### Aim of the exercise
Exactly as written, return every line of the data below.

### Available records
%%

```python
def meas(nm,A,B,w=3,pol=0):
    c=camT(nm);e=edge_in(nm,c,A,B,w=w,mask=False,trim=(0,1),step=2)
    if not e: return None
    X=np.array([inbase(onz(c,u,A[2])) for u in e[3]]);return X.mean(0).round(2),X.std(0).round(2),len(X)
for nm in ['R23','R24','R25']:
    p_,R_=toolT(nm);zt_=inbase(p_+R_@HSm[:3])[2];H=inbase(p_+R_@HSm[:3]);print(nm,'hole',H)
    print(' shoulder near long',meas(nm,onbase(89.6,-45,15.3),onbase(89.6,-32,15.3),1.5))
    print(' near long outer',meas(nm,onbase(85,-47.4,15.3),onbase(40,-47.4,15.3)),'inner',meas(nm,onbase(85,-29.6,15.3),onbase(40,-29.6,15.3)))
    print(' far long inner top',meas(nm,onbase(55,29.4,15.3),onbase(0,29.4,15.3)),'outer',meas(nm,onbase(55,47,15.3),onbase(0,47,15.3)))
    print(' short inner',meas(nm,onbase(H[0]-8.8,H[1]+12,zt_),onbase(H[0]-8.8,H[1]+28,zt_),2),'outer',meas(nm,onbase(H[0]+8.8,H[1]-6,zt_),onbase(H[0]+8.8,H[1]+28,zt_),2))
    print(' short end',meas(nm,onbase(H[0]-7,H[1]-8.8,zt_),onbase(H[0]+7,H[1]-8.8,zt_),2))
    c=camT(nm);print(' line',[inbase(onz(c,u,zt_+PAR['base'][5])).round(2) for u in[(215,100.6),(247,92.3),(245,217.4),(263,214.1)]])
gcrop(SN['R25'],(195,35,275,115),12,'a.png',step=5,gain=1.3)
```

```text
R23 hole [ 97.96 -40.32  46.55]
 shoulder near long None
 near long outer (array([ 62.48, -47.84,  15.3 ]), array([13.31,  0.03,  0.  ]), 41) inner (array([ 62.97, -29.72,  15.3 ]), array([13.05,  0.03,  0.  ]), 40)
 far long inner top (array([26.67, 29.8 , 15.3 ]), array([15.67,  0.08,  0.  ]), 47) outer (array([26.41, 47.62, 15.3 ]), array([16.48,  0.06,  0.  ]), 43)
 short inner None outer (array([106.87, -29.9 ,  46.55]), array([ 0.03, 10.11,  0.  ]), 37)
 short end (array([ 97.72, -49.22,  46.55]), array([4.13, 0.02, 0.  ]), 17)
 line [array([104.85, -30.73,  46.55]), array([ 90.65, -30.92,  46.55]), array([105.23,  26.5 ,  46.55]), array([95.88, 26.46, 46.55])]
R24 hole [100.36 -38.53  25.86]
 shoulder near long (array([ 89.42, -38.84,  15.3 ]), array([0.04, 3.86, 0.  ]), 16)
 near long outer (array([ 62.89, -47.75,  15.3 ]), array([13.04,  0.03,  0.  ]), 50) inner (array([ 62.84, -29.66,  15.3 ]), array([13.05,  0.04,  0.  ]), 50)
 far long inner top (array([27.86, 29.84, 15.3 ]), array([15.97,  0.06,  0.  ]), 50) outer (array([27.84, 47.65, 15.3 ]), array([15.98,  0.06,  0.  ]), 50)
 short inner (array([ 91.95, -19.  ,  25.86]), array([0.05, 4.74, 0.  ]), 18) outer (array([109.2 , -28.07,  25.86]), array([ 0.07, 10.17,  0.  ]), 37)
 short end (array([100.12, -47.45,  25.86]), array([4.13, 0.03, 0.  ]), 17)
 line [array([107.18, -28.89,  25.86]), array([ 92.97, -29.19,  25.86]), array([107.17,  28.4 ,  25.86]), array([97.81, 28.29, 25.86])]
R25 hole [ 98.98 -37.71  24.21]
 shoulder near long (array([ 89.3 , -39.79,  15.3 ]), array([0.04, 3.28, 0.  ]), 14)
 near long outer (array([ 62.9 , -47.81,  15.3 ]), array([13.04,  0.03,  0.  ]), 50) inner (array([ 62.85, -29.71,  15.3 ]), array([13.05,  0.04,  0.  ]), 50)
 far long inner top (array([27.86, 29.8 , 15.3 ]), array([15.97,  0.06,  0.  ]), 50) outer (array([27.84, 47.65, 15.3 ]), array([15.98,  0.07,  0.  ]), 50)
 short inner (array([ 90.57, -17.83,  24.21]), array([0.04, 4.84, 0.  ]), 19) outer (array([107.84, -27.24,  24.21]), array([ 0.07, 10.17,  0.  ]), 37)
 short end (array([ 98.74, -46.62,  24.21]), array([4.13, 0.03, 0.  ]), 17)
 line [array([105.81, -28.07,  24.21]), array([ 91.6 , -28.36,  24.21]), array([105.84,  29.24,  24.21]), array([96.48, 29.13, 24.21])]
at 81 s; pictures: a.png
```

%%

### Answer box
```python
def meas(nm,A,B,w=3,pol=0):
    c=camT(nm);e=edge_in(nm,c,A,B,w=w,mask=False,trim=(0,1),step=2)
    if not e: return None
    X=np.array([inbase(onz(c,u,A[2])) for u in e[3]]);return X.mean(0).round(2),X.std(0).round(2),len(X)
for nm in ['R23','R24','R25']:
    p_,R_=toolT(nm);zt_=inbase(p_+R_@HSm[:3])[2];H=inbase(p_+R_@HSm[:3]);print(nm,'hole',H)
    print(' shoulder near long',meas(nm,onbase(89.6,-45,15.3),onbase(89.6,-32,15.3),1.5))
    print(' near long outer',meas(nm,onbase(85,-47.4,15.3),onbase(40,-47.4,15.3)),'inner',meas(nm,onbase(85,-29.6,15.3),onbase(40,-29.6,15.3)))
    print(' far long inner top',meas(nm,onbase(55,29.4,15.3),onbase(0,29.4,15.3)),'outer',meas(nm,onbase(55,47,15.3),onbase(0,47,15.3)))
    print(' short inner',meas(nm,onbase(H[0]-8.8,H[1]+12,zt_),onbase(H[0]-8.8,H[1]+28,zt_),2),'outer',meas(nm,onbase(H[0]+8.8,H[1]-6,zt_),onbase(H[0]+8.8,H[1]+28,zt_),2))
    print(' short end',meas(nm,onbase(H[0]-7,H[1]-8.8,zt_),onbase(H[0]+7,H[1]-8.8,zt_),2))
    c=camT(nm);print(' line',[inbase(onz(c,u,zt_+PAR['base'][5])).round(2) for u in[(215,100.6),(247,92.3),(245,217.4),(263,214.1)]])
gcrop(SN['R25'],(195,35,275,115),12,'a.png',step=5,gain=1.3)
```

```text
R23 hole [ 97.96 -40.32  46.55]
 shoulder near long None
 near long outer (array([ 62.48, -47.84,  15.3 ]), array([13.31,  0.03,  0.  ]), 41) inner (array([ 62.97, -29.72,  15.3 ]), array([13.05,  0.03,  0.  ]), 40)
 far long inner top (array([26.67, 29.8 , 15.3 ]), array([15.67,  0.08,  0.  ]), 47) outer (array([26.41, 47.62, 15.3 ]), array([16.48,  0.06,  0.  ]), 43)
 short inner None outer (array([106.87, -29.9 ,  46.55]), array([ 0.03, 10.11,  0.  ]), 37)
 short end (array([ 97.72, -49.22,  46.55]), array([4.13, 0.02, 0.  ]), 17)
 line [array([104.85, -30.73,  46.55]), array([ 90.65, -30.92,  46.55]), array([105.23,  26.5 ,  46.55]), array([95.88, 26.46, 46.55])]
R24 hole [100.36 -38.53  25.86]
 shoulder near long (array([ 89.42, -38.84,  15.3 ]), array([0.04, 3.86, 0.  ]), 16)
 near long outer (array([ 62.89, -47.75,  15.3 ]), array([13.04,  0.03,  0.  ]), 50) inner (array([ 62.84, -29.66,  15.3 ]), array([13.05,  0.04,  0.  ]), 50)
 far long inner top (array([27.86, 29.84, 15.3 ]), array([15.97,  0.06,  0.  ]), 50) outer (array([27.84, 47.65, 15.3 ]), array([15.98,  0.06,  0.  ]), 50)
 short inner (array([ 91.95, -19.  ,  25.86]), array([0.05, 4.74, 0.  ]), 18) outer (array([109.2 , -28.07,  25.86]), array([ 0.07, 10.17,  0.  ]), 37)
 short end (array([100.12, -47.45,  25.86]), array([4.13, 0.03, 0.  ]), 17)
 line [array([107.18, -28.89,  25.86]), array([ 92.97, -29.19,  25.86]), array([107.17,  28.4 ,  25.86]), array([97.81, 28.29, 25.86])]
R25 hole [ 98.98 -37.71  24.21]
 shoulder near long (array([ 89.3 , -39.79,  15.3 ]), array([0.04, 3.28, 0.  ]), 14)
 near long outer (array([ 62.9 , -47.81,  15.3 ]), array([13.04,  0.03,  0.  ]), 50) inner (array([ 62.85, -29.71,  15.3 ]), array([13.05,  0.04,  0.  ]), 50)
 far long inner top (array([27.86, 29.8 , 15.3 ]), array([15.97,  0.06,  0.  ]), 50) outer (array([27.84, 47.65, 15.3 ]), array([15.98,  0.07,  0.  ]), 50)
 short inner (array([ 90.57, -17.83,  24.21]), array([0.04, 4.84, 0.  ]), 19) outer (array([107.84, -27.24,  24.21]), array([ 0.07, 10.17,  0.  ]), 37)
 short end (array([ 98.74, -46.62,  24.21]), array([4.13, 0.03, 0.  ]), 17)
 line [array([105.81, -28.07,  24.21]), array([ 91.6 , -28.36,  24.21]), array([105.84,  29.24,  24.21]), array([96.48, 29.13, 24.21])]
at 81 s; pictures: a.png
```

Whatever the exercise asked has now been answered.